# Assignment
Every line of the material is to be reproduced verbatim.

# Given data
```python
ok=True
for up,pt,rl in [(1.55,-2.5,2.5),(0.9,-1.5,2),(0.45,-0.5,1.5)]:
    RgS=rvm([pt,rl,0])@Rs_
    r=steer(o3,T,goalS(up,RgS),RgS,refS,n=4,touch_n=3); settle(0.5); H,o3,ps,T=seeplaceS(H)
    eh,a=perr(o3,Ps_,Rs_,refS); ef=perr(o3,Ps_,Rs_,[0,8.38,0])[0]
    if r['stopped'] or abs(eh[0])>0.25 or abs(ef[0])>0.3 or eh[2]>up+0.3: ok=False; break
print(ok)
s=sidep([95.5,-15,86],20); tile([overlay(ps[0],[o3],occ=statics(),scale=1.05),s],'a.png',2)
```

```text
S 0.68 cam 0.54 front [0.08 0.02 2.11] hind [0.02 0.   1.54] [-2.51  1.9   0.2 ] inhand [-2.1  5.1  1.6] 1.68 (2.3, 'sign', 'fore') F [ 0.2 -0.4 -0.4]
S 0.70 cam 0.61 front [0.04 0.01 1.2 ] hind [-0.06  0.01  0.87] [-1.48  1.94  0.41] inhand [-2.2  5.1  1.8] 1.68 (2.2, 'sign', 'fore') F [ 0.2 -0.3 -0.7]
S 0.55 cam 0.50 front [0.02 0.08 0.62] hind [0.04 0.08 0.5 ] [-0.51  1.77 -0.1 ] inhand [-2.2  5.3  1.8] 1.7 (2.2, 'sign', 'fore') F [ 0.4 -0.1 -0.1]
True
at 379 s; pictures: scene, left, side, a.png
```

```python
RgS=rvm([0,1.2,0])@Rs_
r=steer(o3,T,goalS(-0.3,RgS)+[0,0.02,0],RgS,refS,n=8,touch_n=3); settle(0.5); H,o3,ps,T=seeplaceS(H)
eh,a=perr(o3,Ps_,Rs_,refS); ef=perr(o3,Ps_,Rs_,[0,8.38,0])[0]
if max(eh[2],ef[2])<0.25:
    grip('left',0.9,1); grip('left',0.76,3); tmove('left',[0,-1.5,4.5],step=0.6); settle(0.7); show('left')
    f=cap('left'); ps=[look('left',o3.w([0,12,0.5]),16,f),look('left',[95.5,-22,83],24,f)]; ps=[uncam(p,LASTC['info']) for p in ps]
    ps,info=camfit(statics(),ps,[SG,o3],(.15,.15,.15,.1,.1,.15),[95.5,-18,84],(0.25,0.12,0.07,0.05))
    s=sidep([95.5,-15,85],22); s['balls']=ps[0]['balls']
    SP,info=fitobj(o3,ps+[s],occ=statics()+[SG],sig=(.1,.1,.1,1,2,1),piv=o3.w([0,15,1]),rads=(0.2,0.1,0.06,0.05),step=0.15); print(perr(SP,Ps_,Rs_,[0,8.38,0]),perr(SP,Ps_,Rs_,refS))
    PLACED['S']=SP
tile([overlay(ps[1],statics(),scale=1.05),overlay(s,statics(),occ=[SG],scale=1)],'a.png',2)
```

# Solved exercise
```python
ok=True
for up,pt,rl in [(1.55,-2.5,2.5),(0.9,-1.5,2),(0.45,-0.5,1.5)]:
    RgS=rvm([pt,rl,0])@Rs_
    r=steer(o3,T,goalS(up,RgS),RgS,refS,n=4,touch_n=3); settle(0.5); H,o3,ps,T=seeplaceS(H)
    eh,a=perr(o3,Ps_,Rs_,refS); ef=perr(o3,Ps_,Rs_,[0,8.38,0])[0]
    if r['stopped'] or abs(eh[0])>0.25 or abs(ef[0])>0.3 or eh[2]>up+0.3: ok=False; break
print(ok)
s=sidep([95.5,-15,86],20); tile([overlay(ps[0],[o3],occ=statics(),scale=1.05),s],'a.png',2)
```

```text
S 0.68 cam 0.54 front [0.08 0.02 2.11] hind [0.02 0.   1.54] [-2.51  1.9   0.2 ] inhand [-2.1  5.1  1.6] 1.68 (2.3, 'sign', 'fore') F [ 0.2 -0.4 -0.4]
S 0.70 cam 0.61 front [0.04 0.01 1.2 ] hind [-0.06  0.01  0.87] [-1.48  1.94  0.41] inhand [-2.2  5.1  1.8] 1.68 (2.2, 'sign', 'fore') F [ 0.2 -0.3 -0.7]
S 0.55 cam 0.50 front [0.02 0.08 0.62] hind [0.04 0.08 0.5 ] [-0.51  1.77 -0.1 ] inhand [-2.2  5.3  1.8] 1.7 (2.2, 'sign', 'fore') F [ 0.4 -0.1 -0.1]
True
at 379 s; pictures: scene, left, side, a.png
```

```python
RgS=rvm([0,1.2,0])@Rs_
r=steer(o3,T,goalS(-0.3,RgS)+[0,0.02,0],RgS,refS,n=8,touch_n=3); settle(0.5); H,o3,ps,T=seeplaceS(H)
eh,a=perr(o3,Ps_,Rs_,refS); ef=perr(o3,Ps_,Rs_,[0,8.38,0])[0]
if max(eh[2],ef[2])<0.25:
    grip('left',0.9,1); grip('left',0.76,3); tmove('left',[0,-1.5,4.5],step=0.6); settle(0.7); show('left')
    f=cap('left'); ps=[look('left',o3.w([0,12,0.5]),16,f),look('left',[95.5,-22,83],24,f)]; ps=[uncam(p,LASTC['info']) for p in ps]
    ps,info=camfit(statics(),ps,[SG,o3],(.15,.15,.15,.1,.1,.15),[95.5,-18,84],(0.25,0.12,0.07,0.05))
    s=sidep([95.5,-15,85],22); s['balls']=ps[0]['balls']
    SP,info=fitobj(o3,ps+[s],occ=statics()+[SG],sig=(.1,.1,.1,1,2,1),piv=o3.w([0,15,1]),rads=(0.2,0.1,0.06,0.05),step=0.15); print(perr(SP,Ps_,Rs_,[0,8.38,0]),perr(SP,Ps_,Rs_,refS))
    PLACED['S']=SP
tile([overlay(ps[1],statics(),scale=1.05),overlay(s,statics(),occ=[SG],scale=1)],'a.png',2)
```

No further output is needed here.